Menurut cerita masyarakat setempat, dahulu kala pada masa kerajaan Sultan Hamengkubuwono I ada seorang putri yang cantik rupawan. Kecantikannya begitu terkenal, banyak pemuda yang jatuh hati dan ingin melamarnya. Namun tidaklah mudah untuk menaklukkan hati sang putri, ada syarat yang harus dipenuhi, yaitu pemuda yang melamarnya harus dapat melewati celah pohon beringin kembar dengan mata tertutup.

Konon, menurut Sultan orang yang dapat melewati celah beringin tersebut adalah seseorang yang mempunyai hati bersih dan tulus. Banyak yang mencoba, tetapi tidak ada yang berhasil, kecuali anak Prabu Siliwangi yang akhirnya menjadi suami sang putri. Selain itu, tempat ini pernah dijadikan sebagai pertahanan gaib untuk mengecoh pasukan Belanda yang ingin menyerang keraton agar mereka kehilangan arah.

36 (37)Kini, permainan Masangin ini dimanfaatkan sejumlah warga untuk menawarkan jasa sewa penutup mata. Jika tidak membawa kain sebagai penutup, pengunjung bisa menyewanya dengan membayar Rp 4.000. Percaya atau tidak, namun mitos tersebut layaknya usaha memperjuangkan cita-cita yang tak selalu berjalan mulus.

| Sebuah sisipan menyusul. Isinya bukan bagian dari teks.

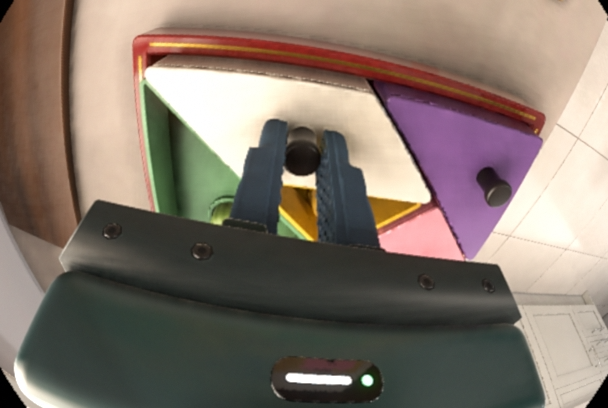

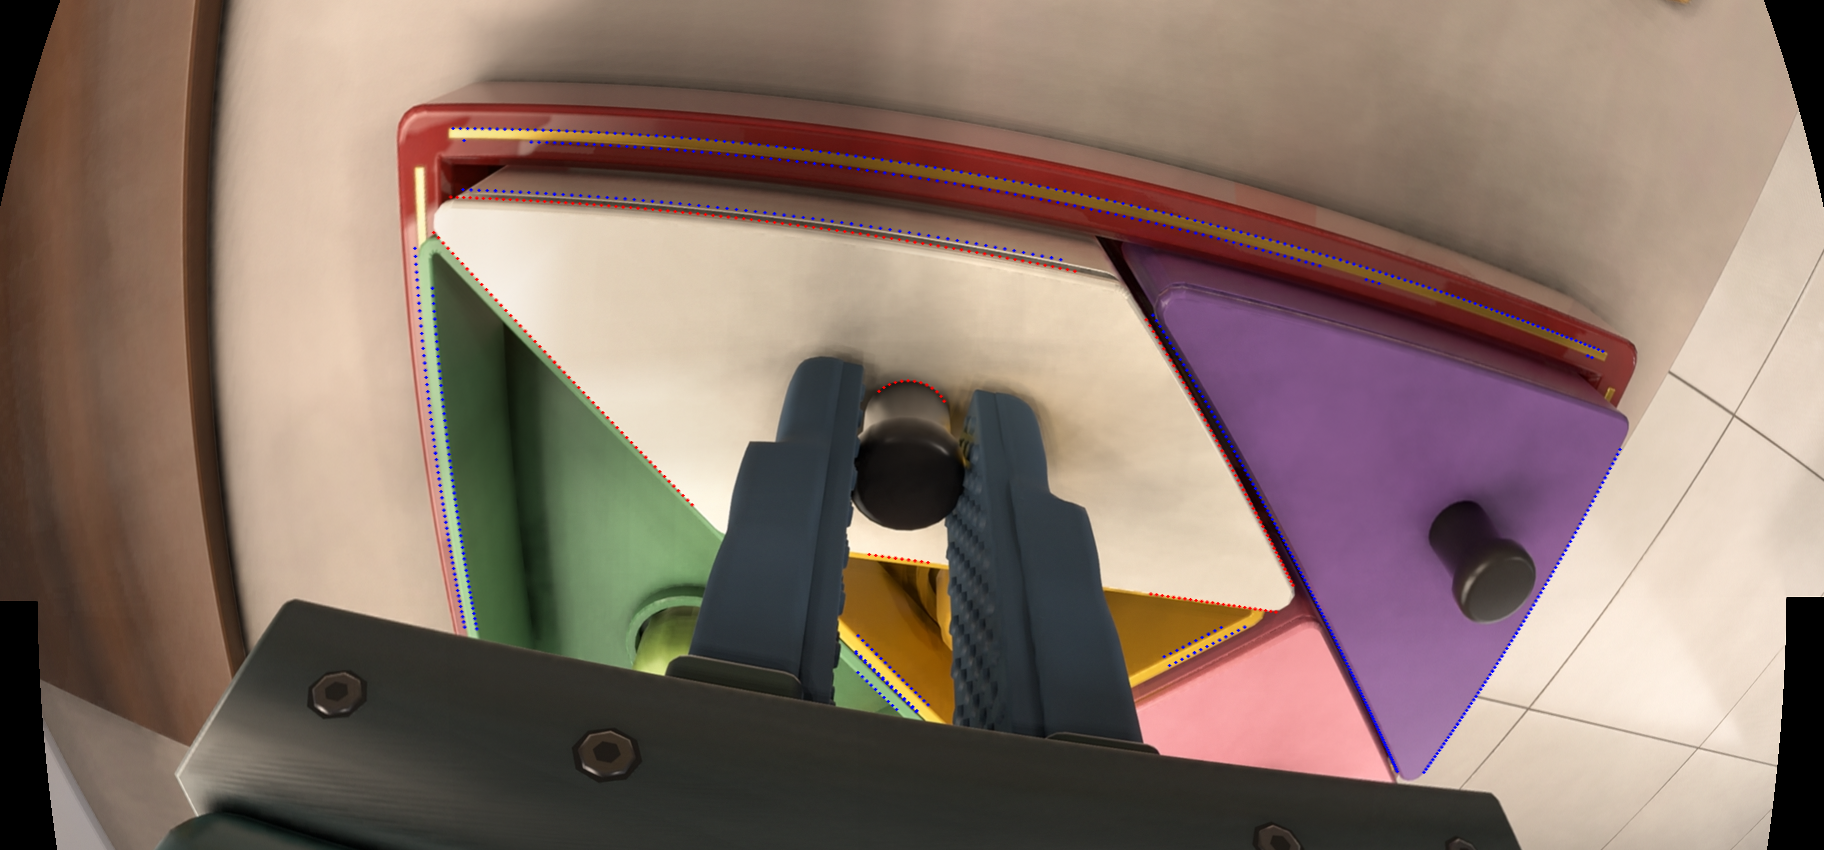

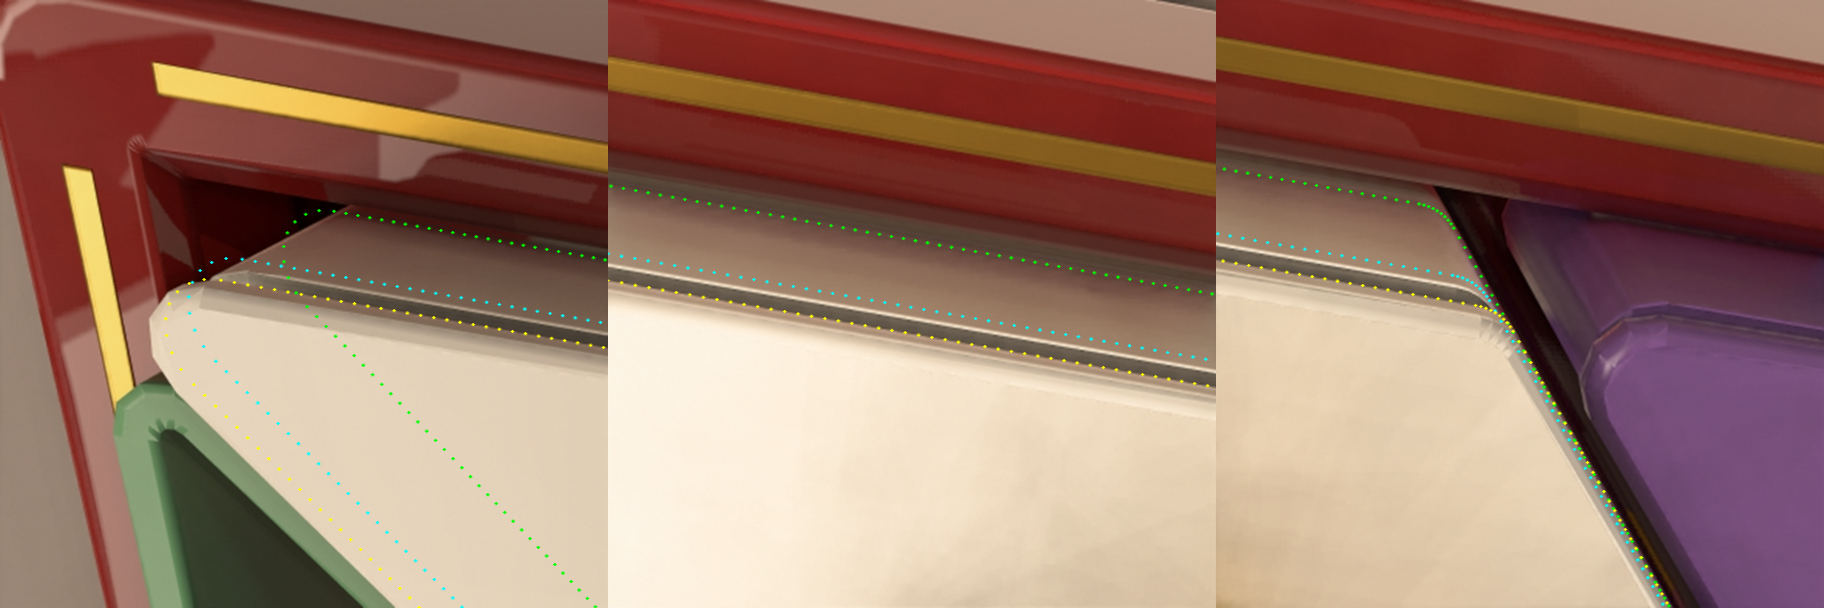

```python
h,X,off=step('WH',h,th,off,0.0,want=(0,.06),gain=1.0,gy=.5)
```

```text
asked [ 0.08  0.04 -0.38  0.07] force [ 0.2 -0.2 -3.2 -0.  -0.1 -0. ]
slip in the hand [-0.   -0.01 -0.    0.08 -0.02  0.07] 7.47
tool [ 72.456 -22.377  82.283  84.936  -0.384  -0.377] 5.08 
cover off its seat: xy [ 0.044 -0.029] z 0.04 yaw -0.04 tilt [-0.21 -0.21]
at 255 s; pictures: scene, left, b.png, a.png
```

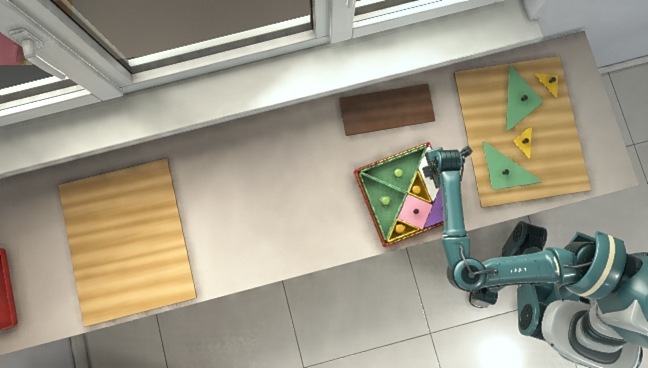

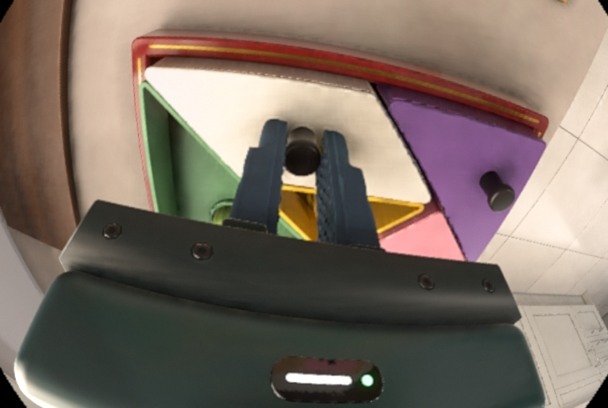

Saat senja hingga tengah malam, di alun-alun ini juga diramaikan sepeda dan odong-odong hias. Kendaraan modifikasi dengan beraneka bentuk dan dihiasi lampu-lampu kecil berwarna-warni ini menjadi daya tarik tersendiri. Lelah bermain masangin, warga dapat bersantai mengayuh sepeda atau odong-odong mengelilingi alun-alun ini.